W roku szkolnym 2015/16 liczba dzieci i młodzieży uczącej się języka niemieckiego jako ojczystego w województwie warmińsko-mazurskim zwiększyła się o 368 w porównaniu z poprzednim. To największy skok od wprowadzenia tej formy nauczania w szkołach od 2005 roku. Przybyło nie tylko uczniów. Także liczba placówek się zwiększyła, i to też rekordowo, bo aż o 15: 6 szkół podstawowych – w Ramsowie (Gross Ramsau) i Głotowie (Glottau) w powiecie olsztyńskim, Rodnowie (Reddenau) w powiecie bartoszyckim (Bartenstein), Mikołajkach (Nikolaiken) w powiecie mrągowskim (Sensburg), Pasymiu (Passenheim) w powiecie Szczytno (Ortelsburg) oraz w Nidzicy SP nr 3; 3 gimnazja – w Nidzicy przy Zespole Szkół Ogólnokształcących, Ramsowie i w Mikołajkach; 1 zasadniczą szkołę zawodową – w Nidzicy; 5 oddziałów przedszkolnych lub przedszkoli w – Choszczewie (Choszewen) pow. mrągowski, Słobitach (Schlobitten) w powiecie braniewskim (Braunsberg), Radostowie (Freudenberg), Franknowie (Frankenau) i Jezioranach (Seeburg) w powiecie olsztyńskim.

 

W sumie języka niemieckiego jako ojczystego w całym regionie uczą się dzieci w 37 placówkach, w 26 miejscowościach. 13 placówek prowadzą gminy, 9 placówek w 5 miejscowościach – osoby prywatne, 1 szkołę (zawodową) prowadzi Warmińsko-Mazurski Zakład Doskonalenia Zawodowego w Olsztynie, resztę – różnego rodzaju stowarzyszenia.

 

Na szczególną uwagę zasługuje Szkoła Podstawowa w Nowicy (Neumark) pow. braniewski.
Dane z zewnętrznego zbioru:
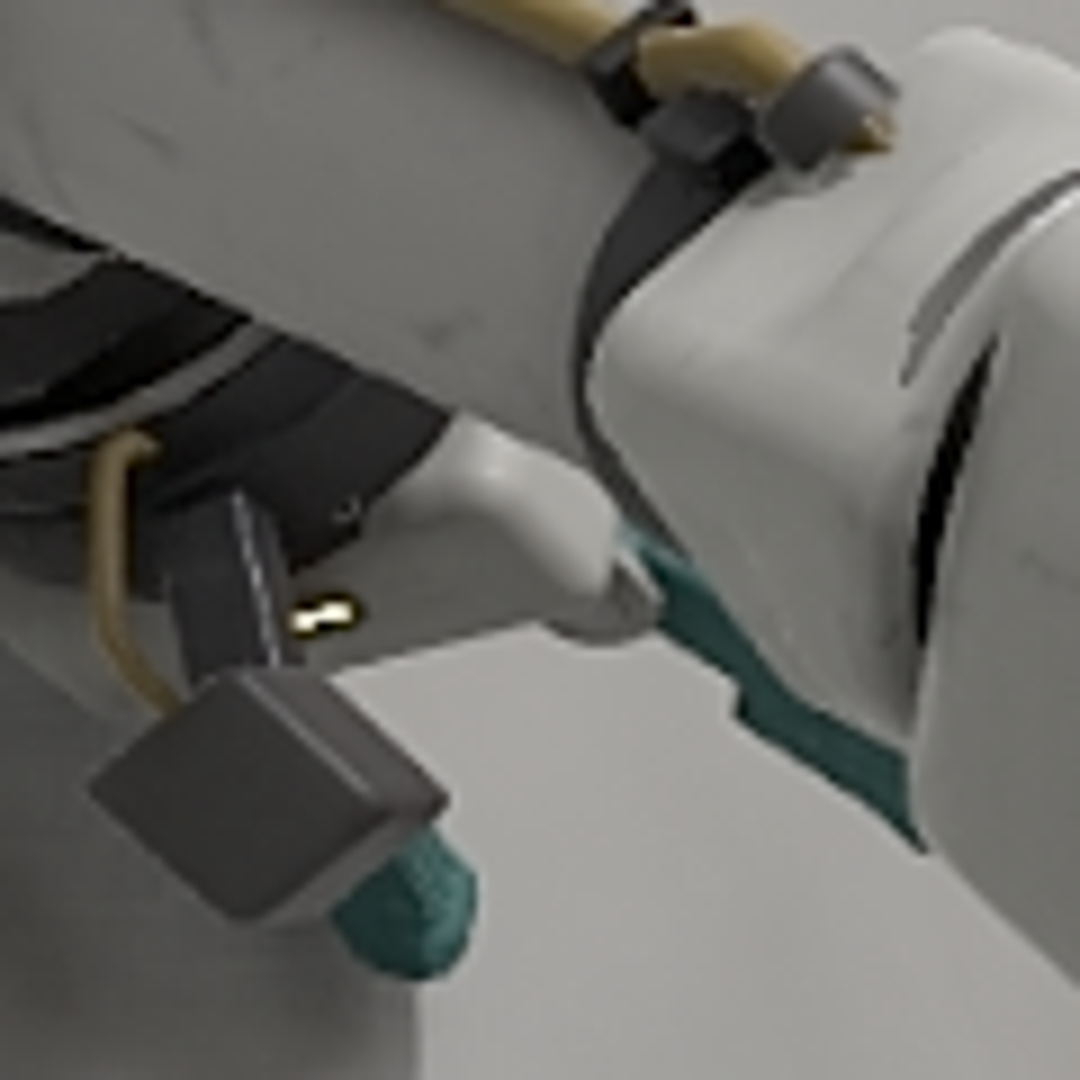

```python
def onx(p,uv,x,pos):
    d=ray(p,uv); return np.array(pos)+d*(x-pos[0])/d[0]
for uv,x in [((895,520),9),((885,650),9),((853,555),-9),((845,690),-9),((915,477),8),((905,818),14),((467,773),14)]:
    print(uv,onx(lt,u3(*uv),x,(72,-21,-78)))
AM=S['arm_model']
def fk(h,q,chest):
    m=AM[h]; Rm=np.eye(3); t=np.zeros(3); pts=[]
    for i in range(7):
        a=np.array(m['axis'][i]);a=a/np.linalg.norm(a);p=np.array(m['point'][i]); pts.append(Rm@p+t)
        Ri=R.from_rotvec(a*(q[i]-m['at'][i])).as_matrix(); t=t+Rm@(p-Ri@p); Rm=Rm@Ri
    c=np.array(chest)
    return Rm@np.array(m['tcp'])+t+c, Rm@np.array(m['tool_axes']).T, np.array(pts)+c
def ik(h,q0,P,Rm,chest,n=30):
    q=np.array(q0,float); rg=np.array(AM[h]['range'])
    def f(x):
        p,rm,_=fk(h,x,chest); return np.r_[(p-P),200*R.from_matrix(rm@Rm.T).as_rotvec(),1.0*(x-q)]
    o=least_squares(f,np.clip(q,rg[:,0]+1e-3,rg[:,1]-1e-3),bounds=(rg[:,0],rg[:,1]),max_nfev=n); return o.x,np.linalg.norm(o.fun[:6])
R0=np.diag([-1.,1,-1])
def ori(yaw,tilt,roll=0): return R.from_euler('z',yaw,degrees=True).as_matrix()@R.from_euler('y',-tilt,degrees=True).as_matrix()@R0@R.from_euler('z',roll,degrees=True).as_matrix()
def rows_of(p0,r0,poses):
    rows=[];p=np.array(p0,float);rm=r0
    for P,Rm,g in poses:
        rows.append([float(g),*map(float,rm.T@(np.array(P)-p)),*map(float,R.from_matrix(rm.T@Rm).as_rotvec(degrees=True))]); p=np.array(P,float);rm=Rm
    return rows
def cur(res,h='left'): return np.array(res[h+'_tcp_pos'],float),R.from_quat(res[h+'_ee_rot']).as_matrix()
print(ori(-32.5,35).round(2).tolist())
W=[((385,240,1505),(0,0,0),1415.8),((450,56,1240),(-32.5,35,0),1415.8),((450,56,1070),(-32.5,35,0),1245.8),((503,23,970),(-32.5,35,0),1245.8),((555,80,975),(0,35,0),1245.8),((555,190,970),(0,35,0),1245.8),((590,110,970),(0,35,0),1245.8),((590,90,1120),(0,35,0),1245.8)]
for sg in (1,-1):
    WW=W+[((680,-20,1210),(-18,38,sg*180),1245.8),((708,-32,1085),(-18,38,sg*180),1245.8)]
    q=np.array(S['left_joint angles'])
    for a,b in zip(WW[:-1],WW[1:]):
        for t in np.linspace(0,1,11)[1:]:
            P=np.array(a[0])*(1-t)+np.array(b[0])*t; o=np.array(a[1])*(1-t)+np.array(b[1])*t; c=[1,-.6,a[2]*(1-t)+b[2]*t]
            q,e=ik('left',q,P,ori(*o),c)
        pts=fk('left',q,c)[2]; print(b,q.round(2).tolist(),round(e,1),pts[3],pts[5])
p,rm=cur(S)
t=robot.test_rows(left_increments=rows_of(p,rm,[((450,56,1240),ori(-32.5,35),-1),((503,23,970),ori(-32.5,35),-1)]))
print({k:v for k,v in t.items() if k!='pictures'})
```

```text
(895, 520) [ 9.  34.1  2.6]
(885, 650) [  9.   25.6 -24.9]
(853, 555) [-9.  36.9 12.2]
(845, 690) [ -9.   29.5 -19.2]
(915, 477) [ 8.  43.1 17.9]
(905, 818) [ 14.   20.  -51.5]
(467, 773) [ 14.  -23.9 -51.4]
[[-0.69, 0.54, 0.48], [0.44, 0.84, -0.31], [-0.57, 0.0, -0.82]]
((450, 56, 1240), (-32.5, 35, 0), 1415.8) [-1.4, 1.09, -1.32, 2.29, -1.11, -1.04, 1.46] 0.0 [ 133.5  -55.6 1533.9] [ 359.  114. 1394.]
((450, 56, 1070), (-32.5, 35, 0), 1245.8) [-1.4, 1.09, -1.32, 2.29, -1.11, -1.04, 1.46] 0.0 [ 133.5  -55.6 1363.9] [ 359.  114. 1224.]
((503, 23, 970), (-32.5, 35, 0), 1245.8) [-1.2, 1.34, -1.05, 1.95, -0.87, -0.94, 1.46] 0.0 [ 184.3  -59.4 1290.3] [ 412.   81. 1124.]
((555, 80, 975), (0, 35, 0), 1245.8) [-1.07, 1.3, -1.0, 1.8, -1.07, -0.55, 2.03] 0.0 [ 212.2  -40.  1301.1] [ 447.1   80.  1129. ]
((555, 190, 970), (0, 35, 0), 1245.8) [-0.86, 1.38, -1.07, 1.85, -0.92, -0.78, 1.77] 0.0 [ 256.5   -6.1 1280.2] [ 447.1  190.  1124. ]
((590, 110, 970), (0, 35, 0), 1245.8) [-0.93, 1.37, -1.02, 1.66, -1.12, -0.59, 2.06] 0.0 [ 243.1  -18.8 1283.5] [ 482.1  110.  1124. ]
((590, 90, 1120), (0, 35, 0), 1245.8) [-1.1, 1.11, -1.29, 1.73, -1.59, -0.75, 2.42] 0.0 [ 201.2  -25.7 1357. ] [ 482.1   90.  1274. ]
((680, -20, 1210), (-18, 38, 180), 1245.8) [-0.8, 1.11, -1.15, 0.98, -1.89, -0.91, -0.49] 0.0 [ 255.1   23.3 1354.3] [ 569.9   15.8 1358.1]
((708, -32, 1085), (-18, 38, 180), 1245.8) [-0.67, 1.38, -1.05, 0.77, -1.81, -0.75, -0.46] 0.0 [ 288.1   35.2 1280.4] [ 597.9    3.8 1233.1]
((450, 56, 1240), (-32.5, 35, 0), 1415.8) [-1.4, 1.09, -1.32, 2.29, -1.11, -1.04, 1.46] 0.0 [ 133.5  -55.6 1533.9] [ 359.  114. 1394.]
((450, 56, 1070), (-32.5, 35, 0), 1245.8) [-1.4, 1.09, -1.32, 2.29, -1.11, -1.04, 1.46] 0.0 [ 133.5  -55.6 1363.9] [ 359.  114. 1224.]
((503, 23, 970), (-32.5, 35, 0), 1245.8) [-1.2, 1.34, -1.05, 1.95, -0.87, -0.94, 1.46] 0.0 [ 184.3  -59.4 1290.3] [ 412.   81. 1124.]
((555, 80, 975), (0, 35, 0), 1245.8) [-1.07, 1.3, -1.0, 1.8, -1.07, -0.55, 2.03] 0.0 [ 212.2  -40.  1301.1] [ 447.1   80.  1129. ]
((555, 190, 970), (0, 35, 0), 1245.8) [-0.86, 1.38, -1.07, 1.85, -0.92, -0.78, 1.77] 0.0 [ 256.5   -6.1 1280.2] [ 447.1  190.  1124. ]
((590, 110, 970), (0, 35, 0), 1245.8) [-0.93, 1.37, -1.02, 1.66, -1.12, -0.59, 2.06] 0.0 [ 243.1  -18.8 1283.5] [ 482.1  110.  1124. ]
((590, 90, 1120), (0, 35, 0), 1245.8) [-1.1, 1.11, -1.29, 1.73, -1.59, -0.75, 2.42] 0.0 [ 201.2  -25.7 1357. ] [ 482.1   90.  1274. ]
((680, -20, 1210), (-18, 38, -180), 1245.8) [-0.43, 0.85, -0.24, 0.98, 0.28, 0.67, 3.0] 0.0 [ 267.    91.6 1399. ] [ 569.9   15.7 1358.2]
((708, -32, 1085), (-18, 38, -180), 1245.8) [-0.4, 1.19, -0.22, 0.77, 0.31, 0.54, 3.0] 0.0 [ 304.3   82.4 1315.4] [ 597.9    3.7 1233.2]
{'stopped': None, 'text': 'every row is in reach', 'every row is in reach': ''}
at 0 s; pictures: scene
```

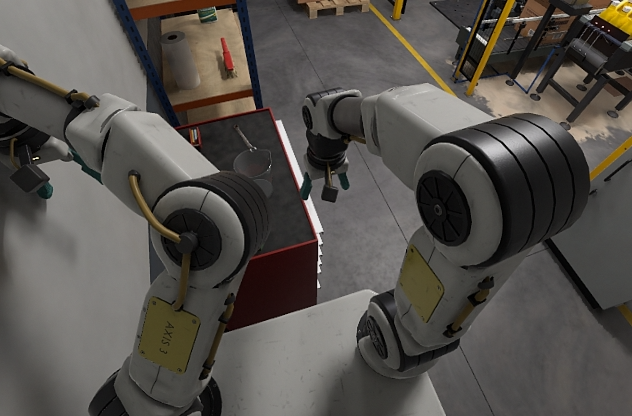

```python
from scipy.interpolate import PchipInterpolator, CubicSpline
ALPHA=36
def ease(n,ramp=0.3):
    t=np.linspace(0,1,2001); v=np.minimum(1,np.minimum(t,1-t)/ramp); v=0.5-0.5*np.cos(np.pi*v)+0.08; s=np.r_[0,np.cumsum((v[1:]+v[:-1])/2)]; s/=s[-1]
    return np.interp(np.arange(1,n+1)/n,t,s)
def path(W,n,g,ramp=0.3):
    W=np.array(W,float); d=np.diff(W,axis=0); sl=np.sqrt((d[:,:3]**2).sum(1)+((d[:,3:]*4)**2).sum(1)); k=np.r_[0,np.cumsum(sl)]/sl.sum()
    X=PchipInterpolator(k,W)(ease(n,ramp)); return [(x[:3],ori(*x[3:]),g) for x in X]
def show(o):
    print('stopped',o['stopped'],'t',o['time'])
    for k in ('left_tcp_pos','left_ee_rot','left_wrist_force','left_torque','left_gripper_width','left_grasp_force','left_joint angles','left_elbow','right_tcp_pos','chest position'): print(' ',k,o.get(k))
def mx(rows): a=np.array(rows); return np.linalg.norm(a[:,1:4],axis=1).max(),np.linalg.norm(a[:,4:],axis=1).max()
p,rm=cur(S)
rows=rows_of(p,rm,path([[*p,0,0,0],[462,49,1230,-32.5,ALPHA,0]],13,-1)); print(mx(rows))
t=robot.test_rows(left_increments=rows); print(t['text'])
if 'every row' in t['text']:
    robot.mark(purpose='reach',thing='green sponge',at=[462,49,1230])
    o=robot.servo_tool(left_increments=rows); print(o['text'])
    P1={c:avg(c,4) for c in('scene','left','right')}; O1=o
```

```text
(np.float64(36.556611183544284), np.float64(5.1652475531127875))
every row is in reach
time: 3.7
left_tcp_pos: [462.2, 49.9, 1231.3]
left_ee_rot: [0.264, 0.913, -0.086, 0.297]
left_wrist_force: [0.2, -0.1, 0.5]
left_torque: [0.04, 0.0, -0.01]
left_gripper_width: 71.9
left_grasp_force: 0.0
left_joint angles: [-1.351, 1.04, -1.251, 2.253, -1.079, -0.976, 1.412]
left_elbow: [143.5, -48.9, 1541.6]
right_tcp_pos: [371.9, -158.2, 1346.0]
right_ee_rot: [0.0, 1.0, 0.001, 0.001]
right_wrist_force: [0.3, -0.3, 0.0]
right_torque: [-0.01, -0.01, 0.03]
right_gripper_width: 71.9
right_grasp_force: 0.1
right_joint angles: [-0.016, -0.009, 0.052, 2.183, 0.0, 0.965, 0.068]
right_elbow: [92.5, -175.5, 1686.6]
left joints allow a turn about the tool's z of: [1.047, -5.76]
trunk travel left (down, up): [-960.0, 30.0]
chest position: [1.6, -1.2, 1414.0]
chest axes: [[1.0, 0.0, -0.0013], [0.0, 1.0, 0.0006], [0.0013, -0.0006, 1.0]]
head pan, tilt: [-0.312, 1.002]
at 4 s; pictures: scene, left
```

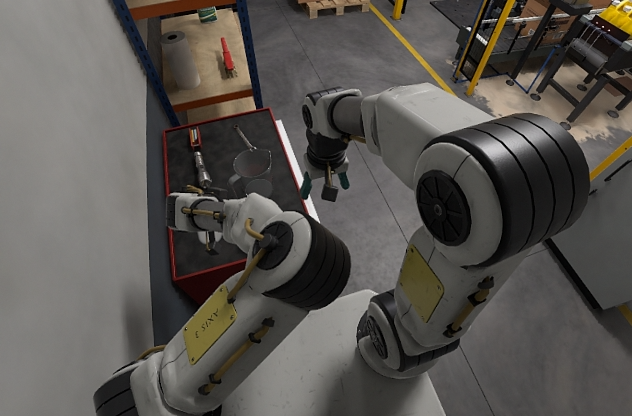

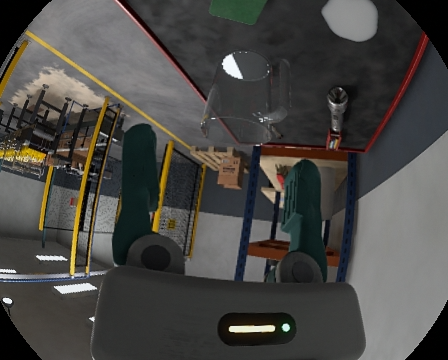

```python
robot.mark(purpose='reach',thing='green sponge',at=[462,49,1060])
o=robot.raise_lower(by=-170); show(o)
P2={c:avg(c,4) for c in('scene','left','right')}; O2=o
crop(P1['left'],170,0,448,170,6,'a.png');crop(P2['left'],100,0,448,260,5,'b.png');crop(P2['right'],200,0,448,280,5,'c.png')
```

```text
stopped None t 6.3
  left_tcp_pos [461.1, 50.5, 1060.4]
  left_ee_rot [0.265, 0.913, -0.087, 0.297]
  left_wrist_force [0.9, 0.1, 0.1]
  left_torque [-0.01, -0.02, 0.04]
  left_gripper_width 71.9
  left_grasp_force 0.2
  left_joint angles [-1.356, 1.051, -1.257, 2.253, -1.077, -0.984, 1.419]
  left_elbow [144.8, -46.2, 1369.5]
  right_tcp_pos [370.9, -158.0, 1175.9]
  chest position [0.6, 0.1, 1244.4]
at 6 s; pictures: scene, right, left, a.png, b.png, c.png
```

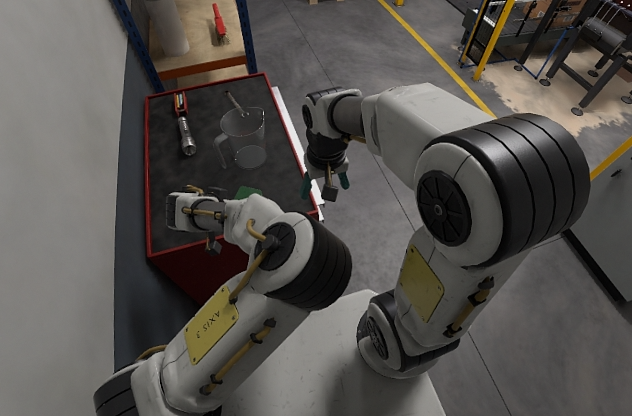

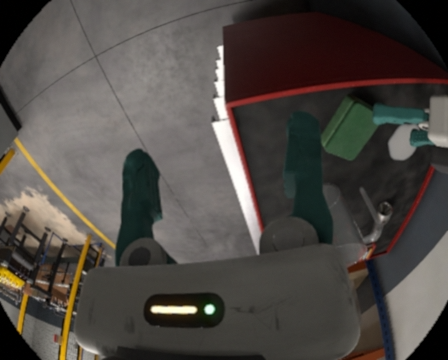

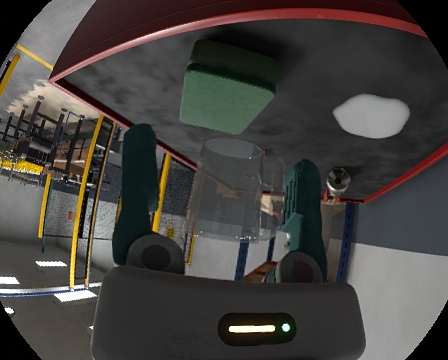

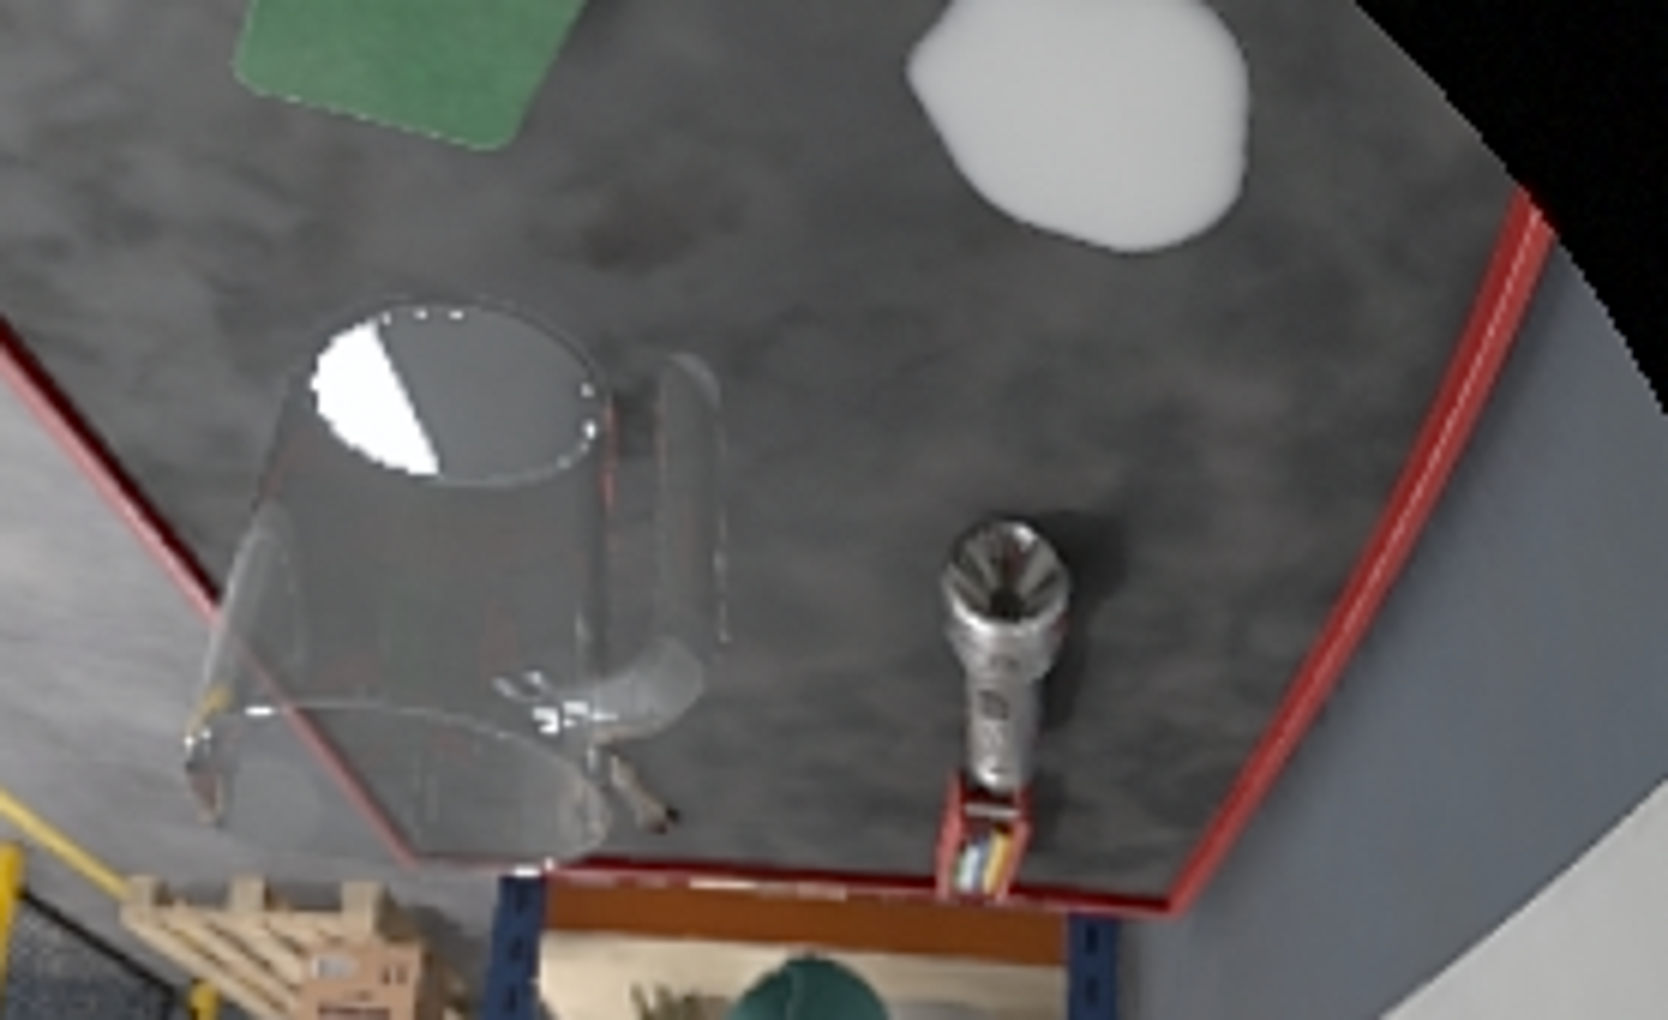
Prowadzi oddział przedszkolny, w którym dzieci uczą się jako ojczystego języka ukraińskiego, natomiast w szkole jako ojczystego uczą się i ukraińskiego, i niemieckiego. W bardzo wielu szkołach niemieckiego jako ojczystego uczą się wszyscy lub niemal wszyscy uczniowie w tych klasach, w których go wprowadzono. Tak jest od lat w Węgoju (Wengoyen), Lamkowie (Lemkendorf), Borkach Wielkich (Groß Borken). Tak też jest w szkole podstawowej jak i w gimnazjum w Mikołajkach, które tę formę nauczania dopiero wprowadziły.

 

Niemiecki jako ojczysty w szkole przestał być sprawą budzącą emocje w lokalnych społeczeństwach. Najlepszym dowodem na to jest fakt, że przecież nie ma w regionie takiej klasy w żadnej szkole, w której 100% dzieci ma niemieckie pochodzenie. To zjawisko świadczy także o tym, że niemiecki stał się językiem atrakcyjnym, który w przekonaniu rodziców otworzy przed ich dziećmi dodatkowe możliwości w życiu.

 

Niemiecki jako ojczysty dla organów prowadzących szkoły też jest atrakcyjny. Zapewnia dodatkowe dofinansowanie z budżetu państwa, a co za tym idzie – dodatkowe miejsca pracy dla nauczycieli germanistów, z których wielu ma niemieckie pochodzenie. Z tego powodu większość placówek szkolnych lub przedszkolnych sięgających po tę formę nauczania to placówki niepubliczne. Dotacja na niemiecki często ratuje je przed zamknięciem. Ta świadomość niejednego ojca lub matkę skłoniła pewnie do zapisania dziecka.

 

Nawet jeśli tylko taka motywacja kierowała rodzicami – to i tak dziecko zyska. Bo język to także znajomość kultury i otarcie się o historię tego regionu.

 

Niestety w ślad za wzrostem zainteresowania językiem niemieckim w społeczeństwie regionu nie idzie zainteresowanie nim w stowarzyszeniach mniejszości niemieckiej (z małymi wyjątkami). Szkoły są tylko w 6 powiatach i żadnej w dużym mieście: Olsztynie, Elblągu, Ełku, Ostródzie itd. Tymczasem w każdym powiecie działa stowarzyszenie niemieckie. Szkoły oczekują wsparcia i nie chodzi im o pieniądze, ale o wsparcie moralne – spotykanie się z dziećmi, pokazywanie, że język niemiecki bardzo przydaje się w życiu.